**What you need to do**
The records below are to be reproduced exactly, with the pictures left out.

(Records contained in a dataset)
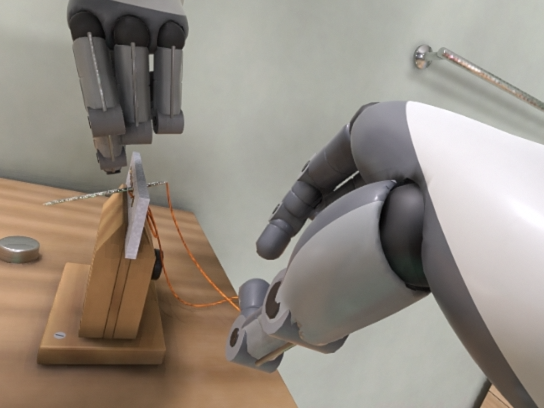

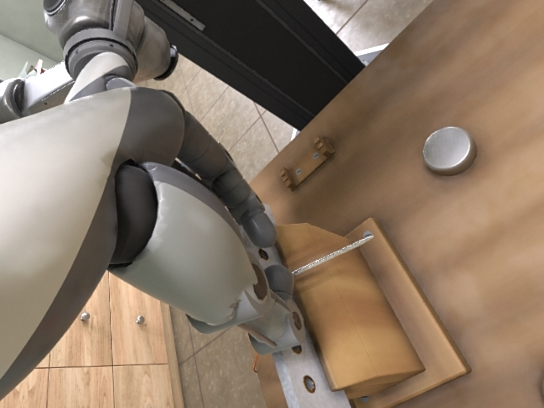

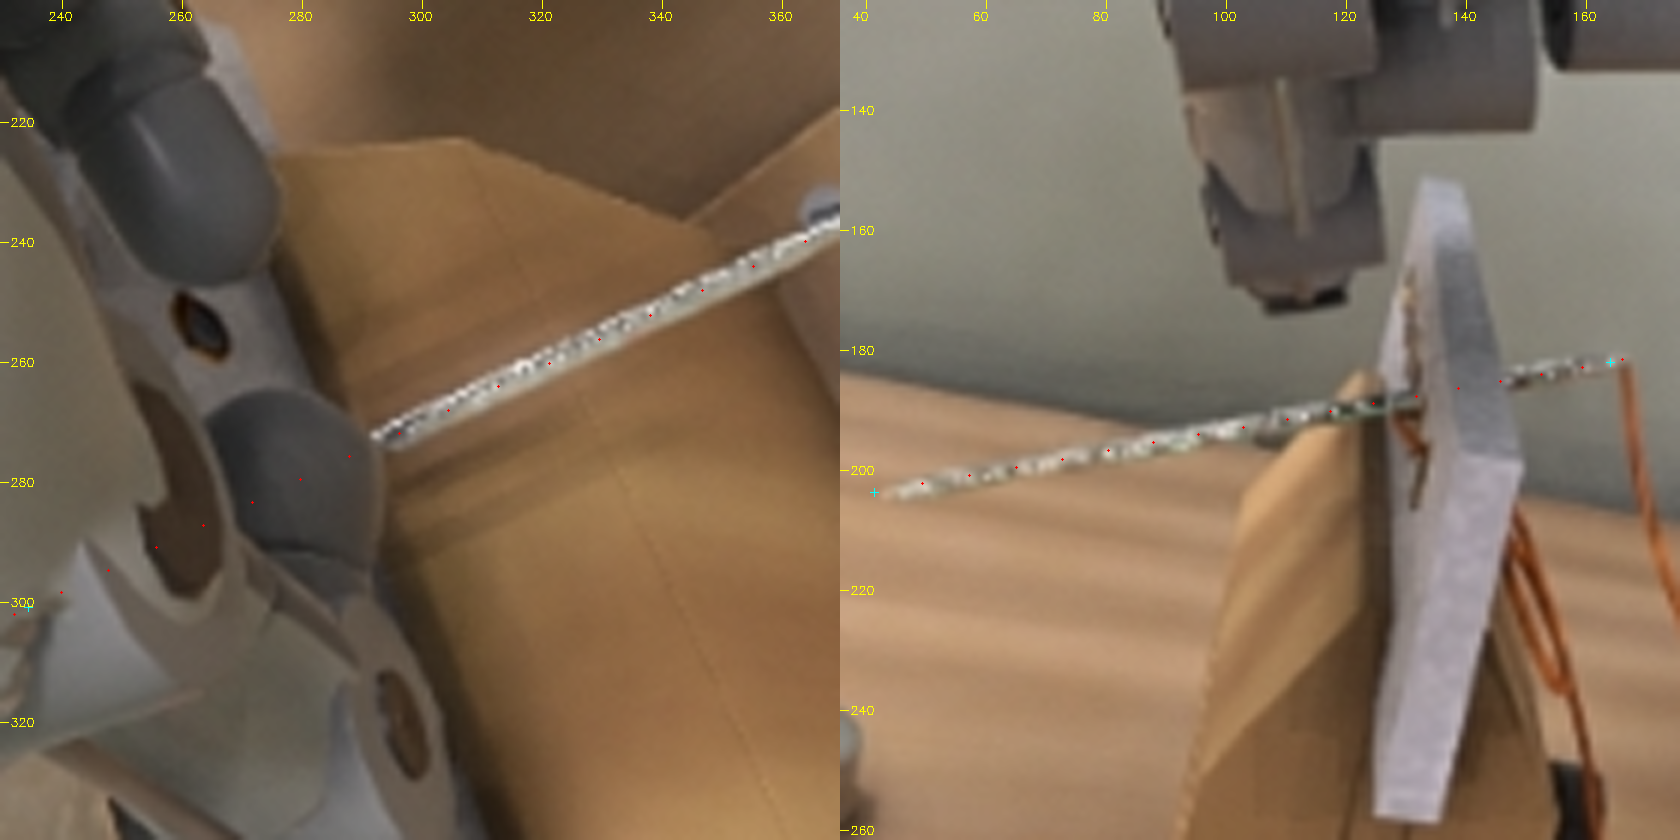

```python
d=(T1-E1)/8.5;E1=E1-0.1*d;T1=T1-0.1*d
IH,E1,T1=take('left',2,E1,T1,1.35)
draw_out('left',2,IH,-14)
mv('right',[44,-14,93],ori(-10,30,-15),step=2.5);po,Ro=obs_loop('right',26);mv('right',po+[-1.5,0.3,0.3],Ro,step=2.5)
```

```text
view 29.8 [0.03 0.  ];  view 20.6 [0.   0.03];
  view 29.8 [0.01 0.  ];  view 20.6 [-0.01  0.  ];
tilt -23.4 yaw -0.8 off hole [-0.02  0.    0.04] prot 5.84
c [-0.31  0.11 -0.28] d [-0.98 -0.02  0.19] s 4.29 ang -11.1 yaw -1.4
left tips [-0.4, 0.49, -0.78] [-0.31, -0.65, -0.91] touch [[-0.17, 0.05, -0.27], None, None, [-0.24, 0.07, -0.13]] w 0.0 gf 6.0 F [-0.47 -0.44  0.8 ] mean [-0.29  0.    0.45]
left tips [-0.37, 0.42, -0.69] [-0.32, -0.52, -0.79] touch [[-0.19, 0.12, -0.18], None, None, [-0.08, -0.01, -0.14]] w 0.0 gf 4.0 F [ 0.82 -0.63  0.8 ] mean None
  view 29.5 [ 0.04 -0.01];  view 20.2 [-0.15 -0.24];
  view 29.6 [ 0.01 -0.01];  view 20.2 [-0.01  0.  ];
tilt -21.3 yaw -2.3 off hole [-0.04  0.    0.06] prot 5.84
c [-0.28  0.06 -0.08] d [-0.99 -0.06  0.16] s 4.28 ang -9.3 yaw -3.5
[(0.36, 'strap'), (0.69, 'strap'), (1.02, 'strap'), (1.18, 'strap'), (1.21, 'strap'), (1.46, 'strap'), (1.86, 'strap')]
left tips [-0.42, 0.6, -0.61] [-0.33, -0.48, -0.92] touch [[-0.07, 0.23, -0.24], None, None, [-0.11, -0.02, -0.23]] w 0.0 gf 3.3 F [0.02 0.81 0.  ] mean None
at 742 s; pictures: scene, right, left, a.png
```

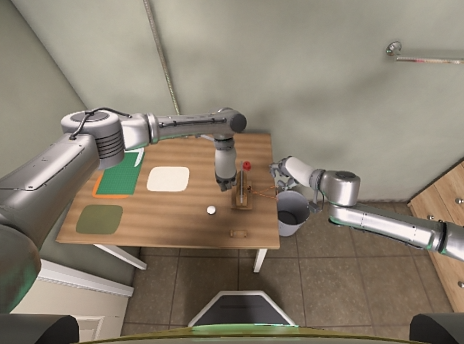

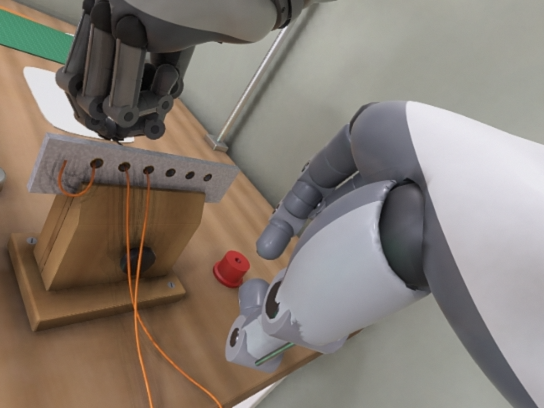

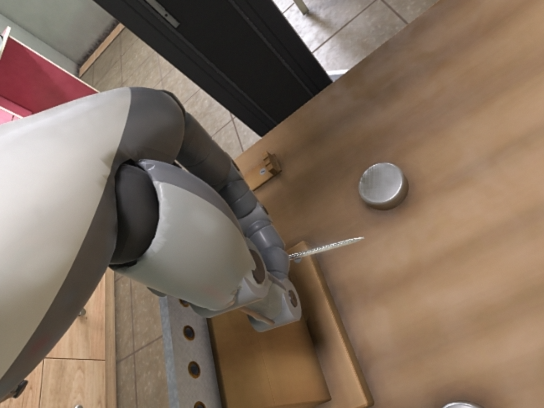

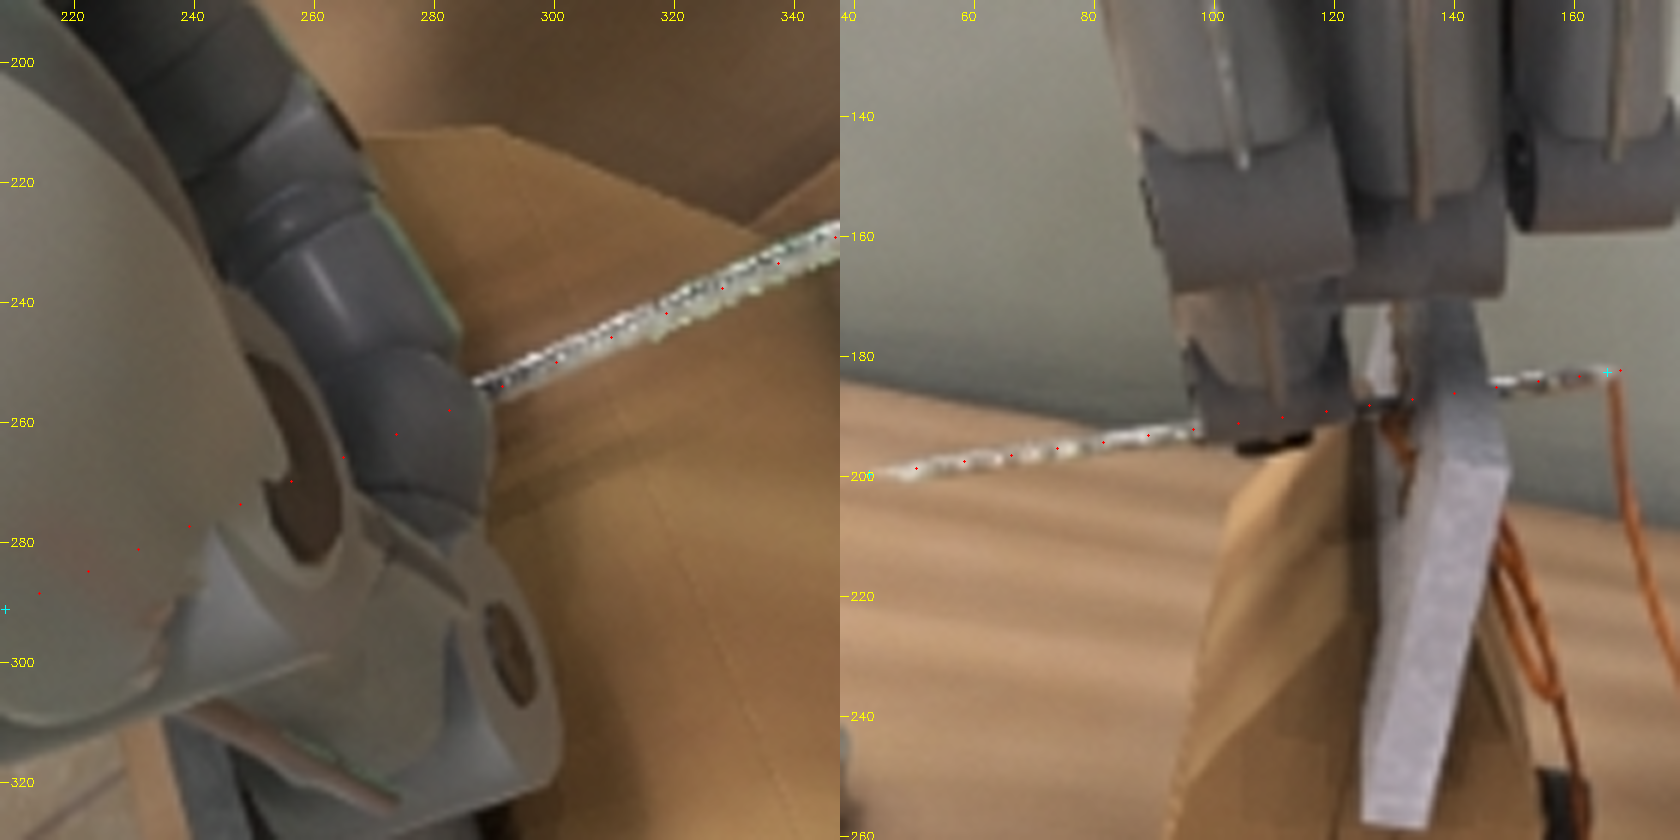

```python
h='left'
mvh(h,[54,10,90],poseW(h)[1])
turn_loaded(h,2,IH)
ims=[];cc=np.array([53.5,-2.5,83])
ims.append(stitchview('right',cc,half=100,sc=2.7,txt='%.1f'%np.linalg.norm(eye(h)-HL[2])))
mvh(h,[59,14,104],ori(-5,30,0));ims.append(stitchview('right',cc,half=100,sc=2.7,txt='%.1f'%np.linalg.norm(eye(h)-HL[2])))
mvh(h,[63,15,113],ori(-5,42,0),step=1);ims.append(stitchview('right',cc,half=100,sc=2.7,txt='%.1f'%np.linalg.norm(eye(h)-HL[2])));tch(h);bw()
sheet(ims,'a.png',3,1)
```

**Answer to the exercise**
```python
d=(T1-E1)/8.5;E1=E1-0.1*d;T1=T1-0.1*d
IH,E1,T1=take('left',2,E1,T1,1.35)
draw_out('left',2,IH,-14)
mv('right',[44,-14,93],ori(-10,30,-15),step=2.5);po,Ro=obs_loop('right',26);mv('right',po+[-1.5,0.3,0.3],Ro,step=2.5)
```

```text
view 29.8 [0.03 0.  ];  view 20.6 [0.   0.03];
  view 29.8 [0.01 0.  ];  view 20.6 [-0.01  0.  ];
tilt -23.4 yaw -0.8 off hole [-0.02  0.    0.04] prot 5.84
c [-0.31  0.11 -0.28] d [-0.98 -0.02  0.19] s 4.29 ang -11.1 yaw -1.4
left tips [-0.4, 0.49, -0.78] [-0.31, -0.65, -0.91] touch [[-0.17, 0.05, -0.27], None, None, [-0.24, 0.07, -0.13]] w 0.0 gf 6.0 F [-0.47 -0.44  0.8 ] mean [-0.29  0.    0.45]
left tips [-0.37, 0.42, -0.69] [-0.32, -0.52, -0.79] touch [[-0.19, 0.12, -0.18], None, None, [-0.08, -0.01, -0.14]] w 0.0 gf 4.0 F [ 0.82 -0.63  0.8 ] mean None
  view 29.5 [ 0.04 -0.01];  view 20.2 [-0.15 -0.24];
  view 29.6 [ 0.01 -0.01];  view 20.2 [-0.01  0.  ];
tilt -21.3 yaw -2.3 off hole [-0.04  0.    0.06] prot 5.84
c [-0.28  0.06 -0.08] d [-0.99 -0.06  0.16] s 4.28 ang -9.3 yaw -3.5
[(0.36, 'strap'), (0.69, 'strap'), (1.02, 'strap'), (1.18, 'strap'), (1.21, 'strap'), (1.46, 'strap'), (1.86, 'strap')]
left tips [-0.42, 0.6, -0.61] [-0.33, -0.48, -0.92] touch [[-0.07, 0.23, -0.24], None, None, [-0.11, -0.02, -0.23]] w 0.0 gf 3.3 F [0.02 0.81 0.  ] mean None
at 742 s; pictures: scene, right, left, a.png
```





```python
h='left'
mvh(h,[54,10,90],poseW(h)[1])
turn_loaded(h,2,IH)
ims=[];cc=np.array([53.5,-2.5,83])
ims.append(stitchview('right',cc,half=100,sc=2.7,txt='%.1f'%np.linalg.norm(eye(h)-HL[2])))
mvh(h,[59,14,104],ori(-5,30,0));ims.append(stitchview('right',cc,half=100,sc=2.7,txt='%.1f'%np.linalg.norm(eye(h)-HL[2])))
mvh(h,[63,15,113],ori(-5,42,0),step=1);ims.append(stitchview('right',cc,half=100,sc=2.7,txt='%.1f'%np.linalg.norm(eye(h)-HL[2])));tch(h);bw()
sheet(ims,'a.png',3,1)
```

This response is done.